Earlier this year I was privileged to be appointed organist for the Church of St Michael and All Angels, Yeovil and to help bring society back together in a Covid and post-Covid world, we founded Music at St Michael's - a new community musical endeavour in one of the largest and least well-off parishes in the entirety of the UK. In three stages, we would bring music to the people of these neighbourhoods affordably and accessibly - Stage One would see the launch of an exciting new community-led adult choir, peforming quality music with singers trained in choral excellence.
Having smashed our £3k founding target, the choir's first major service was for Remembrance Sunday this year, where they would sing Mozart's Ave Verum Corpus (regarded by some as the most beautiful piece of music ever written) and my own motet For the Fallen, written especially for this choir this service (although probably not regarded as the most beautiful piece of music ever written). On Friday 5th November, our rehearsal coincided with Bonfire Night; and as we slowly sang those well-known words of Laurence Binyon:
'They shall grow not old as we that are left grow old.
Age shall not weary them, nor the years condemn.
At the going down of the sun and in the morning:
We will remember them'
the booms burst above. Flashing explosions echoed the light through the stained glass, illuminating us with dashes of angry flames. The imagery was not lost on any one of the twelve present. In that moment church walls were stripped away - there was just us and cannons interjecting, determined to rob the peace as a thief in the night. The shrill screamers wailed and rained. Laura, our soloist, fought bravely, refusing to surrender the melody. A moment of silence as morning broke within the work and minor became major. As we approached the close of the peace, the harmony began to settle once more and a lone tenor echoed the wail of the screamer seconds previously.

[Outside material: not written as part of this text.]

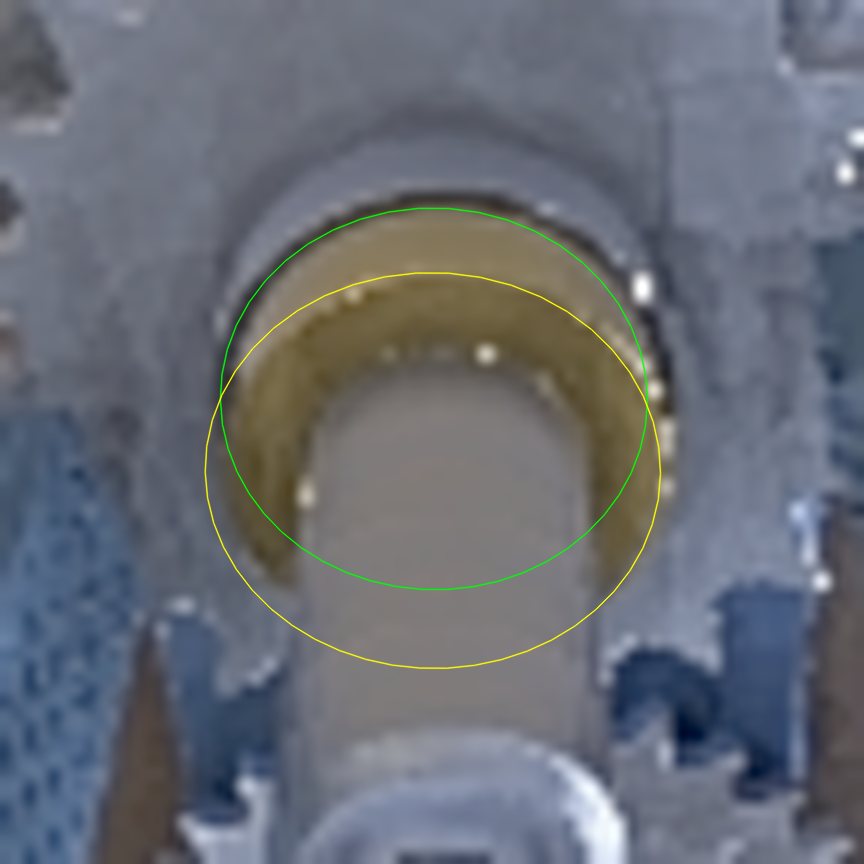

A while ago, I talked about coming fulll circle and I find myself reflecting on my memories of Remembrance Day throughout my life. Some twenty-three years ago, I remember our headmaster angrily demanding of any pupil not wearing their poppy, "where is it? You should be wearing it!" Only seven years after that, on Christmas Day 2006, I took up my first post as Director of Music for St Nicholas' Church, Child Okeford, Dorset. It was a distinctive church - famed for holding the organ on which Sir Arthur Sullivan's Onward, Christan Soldiers was first performed (Giles, 1998), having been written while staying with his friend Gertude at Hanford House (Ashley & Ashley, 1984), now the Hanford School for Girls - and one had to pass by the prominent village memorial to lives lost in the Great Wars to get to it. My first Remembrance Day there as organist I felt a sudden weight and responsibility for the people under my command - the members of my first choir. It was not long after the death of Viv, barely a few weeks into the job I was breaking the news of the loss of one of our own to the other members. I recall feeling the burden of responsibility on the shoulders of a young teenager and questioning whether I was truly ready.
In my sheltered position, although there is no real comparison, of course, I thought of the young men - teenagers - who bravely took themselves off to battle and feeling the immense weight of what must have been to come, to have faced down enemies barely older than them, and being crushed under the immeasurable weight of responsibility to an entire country. My thoughts then flickered to those young men who wrote poetry whilst in the trenches - Wilfred Owen and Laurence Binyon as two of the first that came to mind, of how these words were written for a specific place. I talked previously about A Midsummer Night's Dream and the magic and frivolity that accompanies Shakespeare's words (1595), yet there is a contrast here from Act I, Scene I in a small speech by Lysander:
"Or, if there were a sympathy in choice,
War, death, or sickness did lay siege to it,
Making it momentany as a sound,
Swift as a shadow, short as any dream,
Brief as the lightning in the collied night,
That, in a spleen, unfolds both heaven and Earth,
And, ere a man hath power to say “Behold!”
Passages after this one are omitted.